Saat ini, jalur KA di Stasiun Bumiayu dinyatakan aman dan sudah bisa dilewati kembali oleh perjalanan kereta api. Pola perjalanan kereta juga kembali seperti biasanya.
Manager Humas KAI Daop IV Semarang Luqman Arif mengatakan setelah dilakukan proses evakuasi dan perbaikan, pada pukul 03.05 WIB jalur KA di Stasiun Bumiayu dinyatakan aman dan sudah bisa dilewati kembali oleh perjalanan kereta api. Adapun pertama yang melintas di lokasi tersebut adalah KA Barang Karacibon Service.
"Dengan telah dapat dilaluinya jalur tersebut, maka perjalanan kereta api kembali normal. Tidak perlu lagi memutar melalui jalur utara," katanya.
BACA JUGA: KA Bangunkarta Anjlok di Bumiayu Brebes: Tiga Gerbong Keluar Rel, Penumpang Dievakuasi
BACA JUGA: Gangguan Jalur Selatan: Evakuasi KA Bangunkarta di Bumiayu Brebes Dipercepat
Menurut Luqman, sebelumnya pihaknya melakukan perubahan pola operasi sejak kemarin. Di mana sejumlah perjalanan KA yang seharusnya melalui jalur selatan sempat dialihkan memutar melalui jalur utara.
Selain itu, kata Luqman, akibat insiden itu dua perjalanan kereta api di Daop 4 terdampak pembatalan. Yakni, KA Kamandaka relasi Semarang – Purwokerto dan satu KA Joglosemarkerto relasi Purwokerto – Semarang – Solo.
Dari pembatalan tersebut, ujar Luqman, ada 521 penumpang melakukan pembatalan tiket.

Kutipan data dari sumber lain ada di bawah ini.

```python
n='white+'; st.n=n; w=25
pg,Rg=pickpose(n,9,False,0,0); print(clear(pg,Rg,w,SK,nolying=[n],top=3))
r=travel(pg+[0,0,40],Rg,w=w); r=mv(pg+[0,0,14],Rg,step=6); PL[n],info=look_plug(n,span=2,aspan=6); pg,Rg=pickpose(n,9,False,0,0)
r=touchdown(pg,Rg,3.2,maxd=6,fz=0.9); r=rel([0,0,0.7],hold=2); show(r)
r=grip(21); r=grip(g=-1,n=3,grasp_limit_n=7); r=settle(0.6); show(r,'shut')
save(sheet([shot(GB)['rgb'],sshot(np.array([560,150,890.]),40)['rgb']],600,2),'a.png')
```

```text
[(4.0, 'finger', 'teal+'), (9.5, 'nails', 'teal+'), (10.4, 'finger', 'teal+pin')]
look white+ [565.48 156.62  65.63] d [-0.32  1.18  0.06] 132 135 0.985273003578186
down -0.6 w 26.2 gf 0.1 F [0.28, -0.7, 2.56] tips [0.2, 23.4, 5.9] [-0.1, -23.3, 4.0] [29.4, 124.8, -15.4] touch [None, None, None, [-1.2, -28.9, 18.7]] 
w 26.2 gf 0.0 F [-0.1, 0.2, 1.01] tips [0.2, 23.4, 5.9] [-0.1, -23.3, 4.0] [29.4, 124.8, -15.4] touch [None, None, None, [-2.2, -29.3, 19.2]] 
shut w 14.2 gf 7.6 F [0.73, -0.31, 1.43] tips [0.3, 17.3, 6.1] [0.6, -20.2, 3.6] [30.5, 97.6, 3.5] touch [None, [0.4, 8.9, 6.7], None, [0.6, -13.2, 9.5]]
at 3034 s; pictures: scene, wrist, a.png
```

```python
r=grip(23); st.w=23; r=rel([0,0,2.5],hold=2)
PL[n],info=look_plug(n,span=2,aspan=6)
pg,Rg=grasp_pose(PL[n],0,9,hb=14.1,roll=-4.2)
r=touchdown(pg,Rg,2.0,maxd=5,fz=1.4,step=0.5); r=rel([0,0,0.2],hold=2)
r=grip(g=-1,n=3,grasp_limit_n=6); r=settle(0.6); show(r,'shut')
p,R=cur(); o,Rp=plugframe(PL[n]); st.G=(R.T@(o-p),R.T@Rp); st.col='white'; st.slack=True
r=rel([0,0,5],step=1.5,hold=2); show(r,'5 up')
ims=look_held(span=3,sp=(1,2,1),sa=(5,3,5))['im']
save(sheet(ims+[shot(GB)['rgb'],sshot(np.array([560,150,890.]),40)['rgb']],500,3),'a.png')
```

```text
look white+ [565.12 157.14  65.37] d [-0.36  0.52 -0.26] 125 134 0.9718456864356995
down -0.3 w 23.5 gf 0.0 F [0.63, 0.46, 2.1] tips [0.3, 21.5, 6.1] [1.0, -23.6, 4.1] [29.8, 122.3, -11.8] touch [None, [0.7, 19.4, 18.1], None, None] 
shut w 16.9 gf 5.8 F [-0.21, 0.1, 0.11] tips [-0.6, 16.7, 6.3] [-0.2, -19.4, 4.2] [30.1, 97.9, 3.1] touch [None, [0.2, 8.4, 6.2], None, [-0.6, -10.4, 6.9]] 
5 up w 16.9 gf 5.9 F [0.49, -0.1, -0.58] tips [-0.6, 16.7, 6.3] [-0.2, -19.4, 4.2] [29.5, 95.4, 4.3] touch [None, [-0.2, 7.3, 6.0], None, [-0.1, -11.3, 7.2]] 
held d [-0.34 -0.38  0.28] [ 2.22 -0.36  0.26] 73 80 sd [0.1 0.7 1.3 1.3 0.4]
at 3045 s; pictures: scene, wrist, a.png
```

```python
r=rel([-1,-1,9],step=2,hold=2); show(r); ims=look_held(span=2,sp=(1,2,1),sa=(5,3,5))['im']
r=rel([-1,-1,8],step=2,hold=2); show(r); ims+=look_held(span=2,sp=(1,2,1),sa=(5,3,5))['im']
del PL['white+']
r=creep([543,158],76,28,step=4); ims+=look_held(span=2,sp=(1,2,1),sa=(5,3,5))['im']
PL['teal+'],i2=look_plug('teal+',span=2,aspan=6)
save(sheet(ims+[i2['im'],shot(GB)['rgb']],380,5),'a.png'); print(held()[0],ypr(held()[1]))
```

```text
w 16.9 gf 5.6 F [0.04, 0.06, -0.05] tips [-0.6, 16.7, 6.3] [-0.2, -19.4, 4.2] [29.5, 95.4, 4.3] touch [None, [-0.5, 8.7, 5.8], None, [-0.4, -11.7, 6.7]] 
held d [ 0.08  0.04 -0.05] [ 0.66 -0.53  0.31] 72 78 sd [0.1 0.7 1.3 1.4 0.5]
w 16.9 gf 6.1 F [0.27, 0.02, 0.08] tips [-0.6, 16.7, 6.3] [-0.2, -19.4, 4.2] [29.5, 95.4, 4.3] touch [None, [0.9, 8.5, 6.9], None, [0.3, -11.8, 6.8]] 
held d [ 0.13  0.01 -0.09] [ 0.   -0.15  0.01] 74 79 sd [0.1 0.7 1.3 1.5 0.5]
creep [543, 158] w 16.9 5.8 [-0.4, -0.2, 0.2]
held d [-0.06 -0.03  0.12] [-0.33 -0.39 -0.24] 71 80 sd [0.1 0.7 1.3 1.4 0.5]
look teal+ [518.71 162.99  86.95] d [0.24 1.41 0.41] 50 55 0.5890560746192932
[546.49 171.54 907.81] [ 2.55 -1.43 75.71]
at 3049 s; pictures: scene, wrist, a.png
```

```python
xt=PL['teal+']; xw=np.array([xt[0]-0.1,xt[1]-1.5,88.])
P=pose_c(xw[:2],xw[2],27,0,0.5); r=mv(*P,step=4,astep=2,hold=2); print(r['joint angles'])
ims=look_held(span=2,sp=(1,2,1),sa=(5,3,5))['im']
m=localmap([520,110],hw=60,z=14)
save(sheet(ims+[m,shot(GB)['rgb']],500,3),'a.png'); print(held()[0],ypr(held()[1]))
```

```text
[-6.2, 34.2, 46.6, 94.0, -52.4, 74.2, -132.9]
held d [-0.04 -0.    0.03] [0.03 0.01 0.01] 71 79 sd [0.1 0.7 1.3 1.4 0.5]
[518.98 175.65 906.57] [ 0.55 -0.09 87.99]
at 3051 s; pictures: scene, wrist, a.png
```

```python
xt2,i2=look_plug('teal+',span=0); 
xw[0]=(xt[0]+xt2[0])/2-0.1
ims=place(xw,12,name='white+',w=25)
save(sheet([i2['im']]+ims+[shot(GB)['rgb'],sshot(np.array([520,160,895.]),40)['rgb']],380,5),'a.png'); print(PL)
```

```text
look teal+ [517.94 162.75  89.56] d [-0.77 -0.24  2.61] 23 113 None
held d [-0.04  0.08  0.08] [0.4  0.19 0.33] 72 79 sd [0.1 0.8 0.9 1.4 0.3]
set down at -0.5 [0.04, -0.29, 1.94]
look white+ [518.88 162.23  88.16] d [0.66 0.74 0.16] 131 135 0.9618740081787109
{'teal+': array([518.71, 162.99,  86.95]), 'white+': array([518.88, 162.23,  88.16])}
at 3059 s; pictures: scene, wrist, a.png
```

Rinciannya, Stasiun Tegal 66 penumpang, Pemalang 83, Pekalongan 77, Weleri 26, Semarang Poncol 203, Semarang Tawang 66.
Luqman Arif, menegaskan penumpang yang membatalkan tiket bea akan kembali 100 persen. Bagi pelanggan yang terdampak perubahan pola operasi perjalanan ataupun pembatalan kereta api akibat rintang jalan (Rinja),
“Kami menyampaikan permohonan maaf atas ketidaknyamanan yang dirasakan pelanggan akibat gangguan operasional yang terjadi," pungkasnya.